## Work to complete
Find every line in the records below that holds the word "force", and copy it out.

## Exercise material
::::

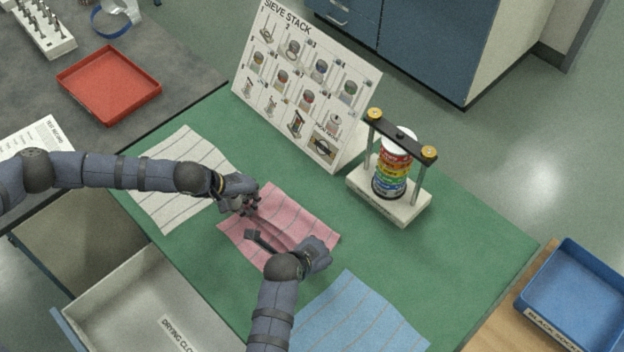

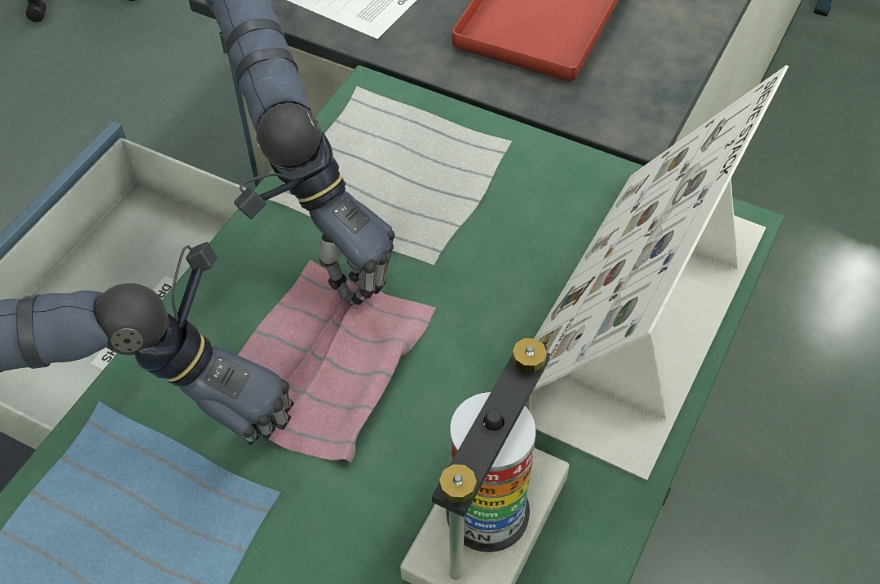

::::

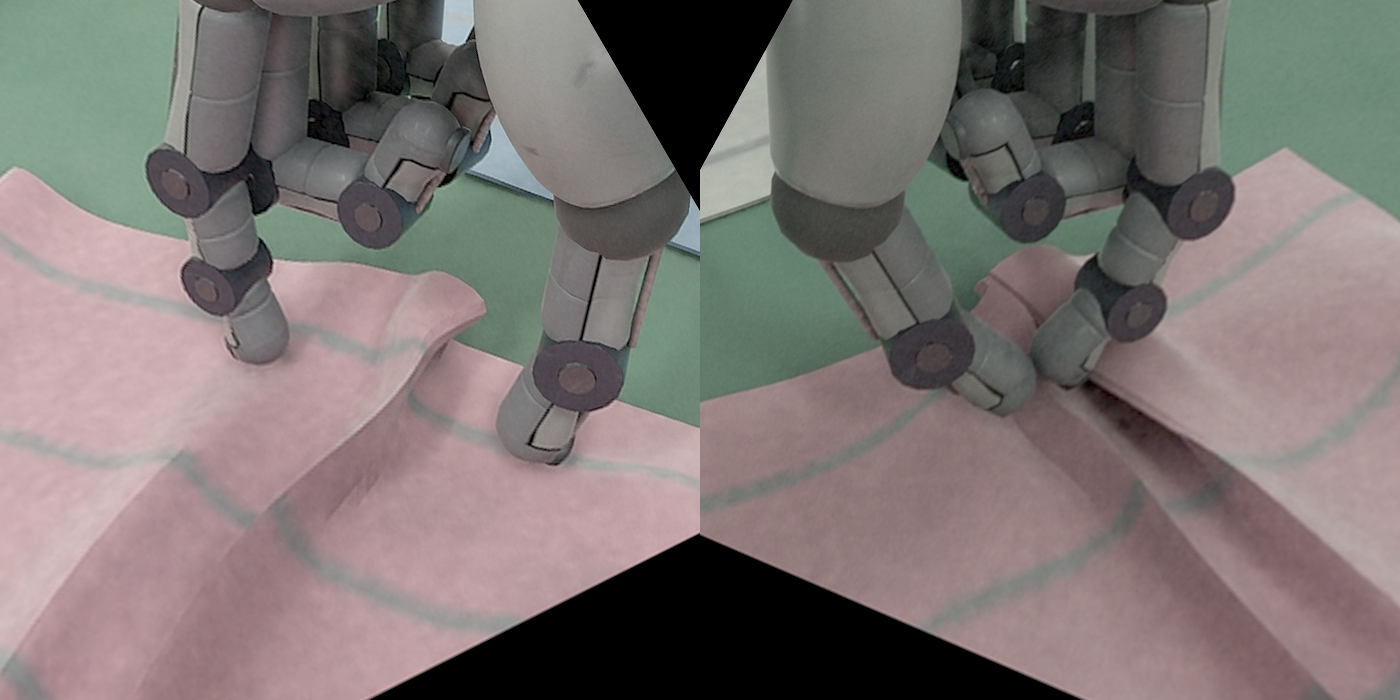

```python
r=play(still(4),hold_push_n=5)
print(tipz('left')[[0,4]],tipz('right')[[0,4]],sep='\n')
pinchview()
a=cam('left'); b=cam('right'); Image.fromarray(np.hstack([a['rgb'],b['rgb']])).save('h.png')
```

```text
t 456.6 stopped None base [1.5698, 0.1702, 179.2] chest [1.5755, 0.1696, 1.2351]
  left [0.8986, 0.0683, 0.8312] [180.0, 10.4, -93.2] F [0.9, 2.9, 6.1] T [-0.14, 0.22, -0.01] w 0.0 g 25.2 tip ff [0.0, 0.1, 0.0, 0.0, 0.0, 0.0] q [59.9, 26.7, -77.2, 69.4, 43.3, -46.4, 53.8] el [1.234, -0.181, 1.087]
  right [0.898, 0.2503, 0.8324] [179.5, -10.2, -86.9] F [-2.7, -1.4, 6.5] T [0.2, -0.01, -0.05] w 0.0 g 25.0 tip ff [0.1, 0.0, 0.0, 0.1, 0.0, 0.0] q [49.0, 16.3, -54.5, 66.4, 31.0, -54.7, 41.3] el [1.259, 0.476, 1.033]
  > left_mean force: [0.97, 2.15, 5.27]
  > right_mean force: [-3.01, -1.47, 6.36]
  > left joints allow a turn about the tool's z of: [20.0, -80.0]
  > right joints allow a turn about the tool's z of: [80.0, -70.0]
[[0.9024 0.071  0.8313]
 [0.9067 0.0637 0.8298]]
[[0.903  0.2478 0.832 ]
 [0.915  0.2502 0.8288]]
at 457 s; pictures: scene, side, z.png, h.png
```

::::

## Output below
  > left_mean force: [0.97, 2.15, 5.27]
  > right_mean force: [-3.01, -1.47, 6.36]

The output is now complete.